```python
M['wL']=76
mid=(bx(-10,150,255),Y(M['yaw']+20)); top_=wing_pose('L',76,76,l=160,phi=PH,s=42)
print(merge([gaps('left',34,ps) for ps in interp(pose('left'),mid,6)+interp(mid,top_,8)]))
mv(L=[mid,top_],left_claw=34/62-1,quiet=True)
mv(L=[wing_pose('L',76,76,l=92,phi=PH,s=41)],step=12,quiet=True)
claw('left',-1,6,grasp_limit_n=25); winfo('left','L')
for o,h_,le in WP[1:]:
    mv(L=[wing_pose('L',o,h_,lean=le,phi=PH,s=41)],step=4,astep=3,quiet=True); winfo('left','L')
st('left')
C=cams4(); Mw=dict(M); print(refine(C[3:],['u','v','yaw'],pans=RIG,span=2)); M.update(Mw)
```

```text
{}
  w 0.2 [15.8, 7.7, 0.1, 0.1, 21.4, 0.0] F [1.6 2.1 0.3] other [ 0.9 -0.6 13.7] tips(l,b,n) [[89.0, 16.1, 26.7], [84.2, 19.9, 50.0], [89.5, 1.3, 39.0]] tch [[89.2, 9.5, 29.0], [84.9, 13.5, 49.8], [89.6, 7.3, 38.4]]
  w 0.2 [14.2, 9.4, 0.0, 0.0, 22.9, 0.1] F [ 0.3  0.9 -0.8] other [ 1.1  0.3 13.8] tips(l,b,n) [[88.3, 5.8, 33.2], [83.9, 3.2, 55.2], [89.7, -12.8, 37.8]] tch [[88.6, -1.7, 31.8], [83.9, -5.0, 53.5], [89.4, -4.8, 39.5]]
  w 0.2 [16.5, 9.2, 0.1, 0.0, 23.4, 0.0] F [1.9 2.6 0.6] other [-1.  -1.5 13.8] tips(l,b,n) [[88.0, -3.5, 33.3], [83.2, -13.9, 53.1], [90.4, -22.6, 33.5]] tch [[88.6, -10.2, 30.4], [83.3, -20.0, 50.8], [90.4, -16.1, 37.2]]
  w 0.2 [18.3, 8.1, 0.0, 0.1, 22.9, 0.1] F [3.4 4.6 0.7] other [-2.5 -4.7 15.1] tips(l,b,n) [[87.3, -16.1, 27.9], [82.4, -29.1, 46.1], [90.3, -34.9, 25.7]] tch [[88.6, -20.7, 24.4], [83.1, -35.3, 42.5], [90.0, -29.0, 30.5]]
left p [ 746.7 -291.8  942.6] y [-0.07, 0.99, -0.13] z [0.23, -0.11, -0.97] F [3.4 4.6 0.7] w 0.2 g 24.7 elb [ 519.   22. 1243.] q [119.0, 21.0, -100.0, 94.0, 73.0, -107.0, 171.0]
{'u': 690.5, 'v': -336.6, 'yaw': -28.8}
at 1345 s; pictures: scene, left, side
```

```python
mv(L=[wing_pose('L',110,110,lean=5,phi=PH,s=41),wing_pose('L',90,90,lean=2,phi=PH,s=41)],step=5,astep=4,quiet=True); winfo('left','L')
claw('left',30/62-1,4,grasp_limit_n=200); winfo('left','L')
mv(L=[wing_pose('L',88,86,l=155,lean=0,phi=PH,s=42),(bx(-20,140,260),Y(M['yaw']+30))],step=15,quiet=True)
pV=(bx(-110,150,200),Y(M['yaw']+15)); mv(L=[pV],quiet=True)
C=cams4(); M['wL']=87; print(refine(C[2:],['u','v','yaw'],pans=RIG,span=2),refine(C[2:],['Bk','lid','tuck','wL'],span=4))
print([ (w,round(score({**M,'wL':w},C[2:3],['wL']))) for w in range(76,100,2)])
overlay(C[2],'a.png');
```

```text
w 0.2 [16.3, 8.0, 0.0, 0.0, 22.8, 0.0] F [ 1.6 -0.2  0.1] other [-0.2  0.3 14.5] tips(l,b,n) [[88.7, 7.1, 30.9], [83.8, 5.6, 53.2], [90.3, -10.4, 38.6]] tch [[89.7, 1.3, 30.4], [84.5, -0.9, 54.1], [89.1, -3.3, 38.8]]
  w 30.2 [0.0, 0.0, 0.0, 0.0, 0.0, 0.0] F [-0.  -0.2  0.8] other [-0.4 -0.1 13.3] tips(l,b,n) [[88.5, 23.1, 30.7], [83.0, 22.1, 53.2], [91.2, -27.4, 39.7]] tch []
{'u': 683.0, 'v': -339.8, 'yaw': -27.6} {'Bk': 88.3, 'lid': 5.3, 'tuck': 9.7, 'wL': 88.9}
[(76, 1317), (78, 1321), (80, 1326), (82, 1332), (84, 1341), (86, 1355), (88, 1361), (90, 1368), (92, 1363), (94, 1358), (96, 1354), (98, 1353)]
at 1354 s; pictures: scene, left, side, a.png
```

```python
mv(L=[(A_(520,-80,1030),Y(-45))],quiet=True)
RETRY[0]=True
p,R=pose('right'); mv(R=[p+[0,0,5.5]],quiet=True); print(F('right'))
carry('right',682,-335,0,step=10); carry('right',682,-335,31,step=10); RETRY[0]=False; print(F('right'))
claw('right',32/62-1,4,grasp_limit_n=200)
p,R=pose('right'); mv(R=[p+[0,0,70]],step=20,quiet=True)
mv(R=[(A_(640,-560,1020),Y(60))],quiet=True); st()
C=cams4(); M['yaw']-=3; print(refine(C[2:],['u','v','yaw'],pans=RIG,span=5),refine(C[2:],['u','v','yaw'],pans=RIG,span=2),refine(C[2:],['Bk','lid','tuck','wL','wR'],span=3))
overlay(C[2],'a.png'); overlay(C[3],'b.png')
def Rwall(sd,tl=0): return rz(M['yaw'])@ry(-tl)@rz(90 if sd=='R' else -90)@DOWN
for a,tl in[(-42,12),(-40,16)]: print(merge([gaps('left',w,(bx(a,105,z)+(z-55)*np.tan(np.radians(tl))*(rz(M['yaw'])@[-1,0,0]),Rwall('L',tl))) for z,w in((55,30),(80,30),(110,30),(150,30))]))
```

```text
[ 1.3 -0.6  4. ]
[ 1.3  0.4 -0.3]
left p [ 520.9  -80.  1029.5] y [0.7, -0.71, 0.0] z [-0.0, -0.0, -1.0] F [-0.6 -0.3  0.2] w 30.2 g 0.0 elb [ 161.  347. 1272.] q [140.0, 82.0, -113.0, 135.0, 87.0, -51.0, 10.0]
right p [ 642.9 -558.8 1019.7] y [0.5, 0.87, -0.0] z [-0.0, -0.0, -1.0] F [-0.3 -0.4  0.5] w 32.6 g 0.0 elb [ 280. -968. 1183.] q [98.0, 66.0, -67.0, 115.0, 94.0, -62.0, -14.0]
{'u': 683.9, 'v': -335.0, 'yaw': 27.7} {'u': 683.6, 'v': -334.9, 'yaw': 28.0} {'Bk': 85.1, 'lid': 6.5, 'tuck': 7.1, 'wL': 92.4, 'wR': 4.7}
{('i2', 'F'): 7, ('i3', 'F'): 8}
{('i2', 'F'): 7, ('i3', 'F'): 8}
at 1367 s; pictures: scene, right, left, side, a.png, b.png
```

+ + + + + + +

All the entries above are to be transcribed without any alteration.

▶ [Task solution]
```python
M['wL']=76
mid=(bx(-10,150,255),Y(M['yaw']+20)); top_=wing_pose('L',76,76,l=160,phi=PH,s=42)
print(merge([gaps('left',34,ps) for ps in interp(pose('left'),mid,6)+interp(mid,top_,8)]))
mv(L=[mid,top_],left_claw=34/62-1,quiet=True)
mv(L=[wing_pose('L',76,76,l=92,phi=PH,s=41)],step=12,quiet=True)
claw('left',-1,6,grasp_limit_n=25); winfo('left','L')
for o,h_,le in WP[1:]:
    mv(L=[wing_pose('L',o,h_,lean=le,phi=PH,s=41)],step=4,astep=3,quiet=True); winfo('left','L')
st('left')
C=cams4(); Mw=dict(M); print(refine(C[3:],['u','v','yaw'],pans=RIG,span=2)); M.update(Mw)
```

```text
{}
  w 0.2 [15.8, 7.7, 0.1, 0.1, 21.4, 0.0] F [1.6 2.1 0.3] other [ 0.9 -0.6 13.7] tips(l,b,n) [[89.0, 16.1, 26.7], [84.2, 19.9, 50.0], [89.5, 1.3, 39.0]] tch [[89.2, 9.5, 29.0], [84.9, 13.5, 49.8], [89.6, 7.3, 38.4]]
  w 0.2 [14.2, 9.4, 0.0, 0.0, 22.9, 0.1] F [ 0.3  0.9 -0.8] other [ 1.1  0.3 13.8] tips(l,b,n) [[88.3, 5.8, 33.2], [83.9, 3.2, 55.2], [89.7, -12.8, 37.8]] tch [[88.6, -1.7, 31.8], [83.9, -5.0, 53.5], [89.4, -4.8, 39.5]]
  w 0.2 [16.5, 9.2, 0.1, 0.0, 23.4, 0.0] F [1.9 2.6 0.6] other [-1.  -1.5 13.8] tips(l,b,n) [[88.0, -3.5, 33.3], [83.2, -13.9, 53.1], [90.4, -22.6, 33.5]] tch [[88.6, -10.2, 30.4], [83.3, -20.0, 50.8], [90.4, -16.1, 37.2]]
  w 0.2 [18.3, 8.1, 0.0, 0.1, 22.9, 0.1] F [3.4 4.6 0.7] other [-2.5 -4.7 15.1] tips(l,b,n) [[87.3, -16.1, 27.9], [82.4, -29.1, 46.1], [90.3, -34.9, 25.7]] tch [[88.6, -20.7, 24.4], [83.1, -35.3, 42.5], [90.0, -29.0, 30.5]]
left p [ 746.7 -291.8  942.6] y [-0.07, 0.99, -0.13] z [0.23, -0.11, -0.97] F [3.4 4.6 0.7] w 0.2 g 24.7 elb [ 519.   22. 1243.] q [119.0, 21.0, -100.0, 94.0, 73.0, -107.0, 171.0]
{'u': 690.5, 'v': -336.6, 'yaw': -28.8}
at 1345 s; pictures: scene, left, side
```

```python
mv(L=[wing_pose('L',110,110,lean=5,phi=PH,s=41),wing_pose('L',90,90,lean=2,phi=PH,s=41)],step=5,astep=4,quiet=True); winfo('left','L')
claw('left',30/62-1,4,grasp_limit_n=200); winfo('left','L')
mv(L=[wing_pose('L',88,86,l=155,lean=0,phi=PH,s=42),(bx(-20,140,260),Y(M['yaw']+30))],step=15,quiet=True)
pV=(bx(-110,150,200),Y(M['yaw']+15)); mv(L=[pV],quiet=True)
C=cams4(); M['wL']=87; print(refine(C[2:],['u','v','yaw'],pans=RIG,span=2),refine(C[2:],['Bk','lid','tuck','wL'],span=4))
print([ (w,round(score({**M,'wL':w},C[2:3],['wL']))) for w in range(76,100,2)])
overlay(C[2],'a.png');
```

```text
w 0.2 [16.3, 8.0, 0.0, 0.0, 22.8, 0.0] F [ 1.6 -0.2  0.1] other [-0.2  0.3 14.5] tips(l,b,n) [[88.7, 7.1, 30.9], [83.8, 5.6, 53.2], [90.3, -10.4, 38.6]] tch [[89.7, 1.3, 30.4], [84.5, -0.9, 54.1], [89.1, -3.3, 38.8]]
  w 30.2 [0.0, 0.0, 0.0, 0.0, 0.0, 0.0] F [-0.  -0.2  0.8] other [-0.4 -0.1 13.3] tips(l,b,n) [[88.5, 23.1, 30.7], [83.0, 22.1, 53.2], [91.2, -27.4, 39.7]] tch []
{'u': 683.0, 'v': -339.8, 'yaw': -27.6} {'Bk': 88.3, 'lid': 5.3, 'tuck': 9.7, 'wL': 88.9}
[(76, 1317), (78, 1321), (80, 1326), (82, 1332), (84, 1341), (86, 1355), (88, 1361), (90, 1368), (92, 1363), (94, 1358), (96, 1354), (98, 1353)]
at 1354 s; pictures: scene, left, side, a.png
```

```python
mv(L=[(A_(520,-80,1030),Y(-45))],quiet=True)
RETRY[0]=True
p,R=pose('right'); mv(R=[p+[0,0,5.5]],quiet=True); print(F('right'))
carry('right',682,-335,0,step=10); carry('right',682,-335,31,step=10); RETRY[0]=False; print(F('right'))
claw('right',32/62-1,4,grasp_limit_n=200)
p,R=pose('right'); mv(R=[p+[0,0,70]],step=20,quiet=True)
mv(R=[(A_(640,-560,1020),Y(60))],quiet=True); st()
C=cams4(); M['yaw']-=3; print(refine(C[2:],['u','v','yaw'],pans=RIG,span=5),refine(C[2:],['u','v','yaw'],pans=RIG,span=2),refine(C[2:],['Bk','lid','tuck','wL','wR'],span=3))
overlay(C[2],'a.png'); overlay(C[3],'b.png')
def Rwall(sd,tl=0): return rz(M['yaw'])@ry(-tl)@rz(90 if sd=='R' else -90)@DOWN
for a,tl in[(-42,12),(-40,16)]: print(merge([gaps('left',w,(bx(a,105,z)+(z-55)*np.tan(np.radians(tl))*(rz(M['yaw'])@[-1,0,0]),Rwall('L',tl))) for z,w in((55,30),(80,30),(110,30),(150,30))]))
```

```text
[ 1.3 -0.6  4. ]
[ 1.3  0.4 -0.3]
left p [ 520.9  -80.  1029.5] y [0.7, -0.71, 0.0] z [-0.0, -0.0, -1.0] F [-0.6 -0.3  0.2] w 30.2 g 0.0 elb [ 161.  347. 1272.] q [140.0, 82.0, -113.0, 135.0, 87.0, -51.0, 10.0]
right p [ 642.9 -558.8 1019.7] y [0.5, 0.87, -0.0] z [-0.0, -0.0, -1.0] F [-0.3 -0.4  0.5] w 32.6 g 0.0 elb [ 280. -968. 1183.] q [98.0, 66.0, -67.0, 115.0, 94.0, -62.0, -14.0]
{'u': 683.9, 'v': -335.0, 'yaw': 27.7} {'u': 683.6, 'v': -334.9, 'yaw': 28.0} {'Bk': 85.1, 'lid': 6.5, 'tuck': 7.1, 'wL': 92.4, 'wR': 4.7}
{('i2', 'F'): 7, ('i3', 'F'): 8}
{('i2', 'F'): 7, ('i3', 'F'): 8}
at 1367 s; pictures: scene, right, left, side, a.png, b.png
```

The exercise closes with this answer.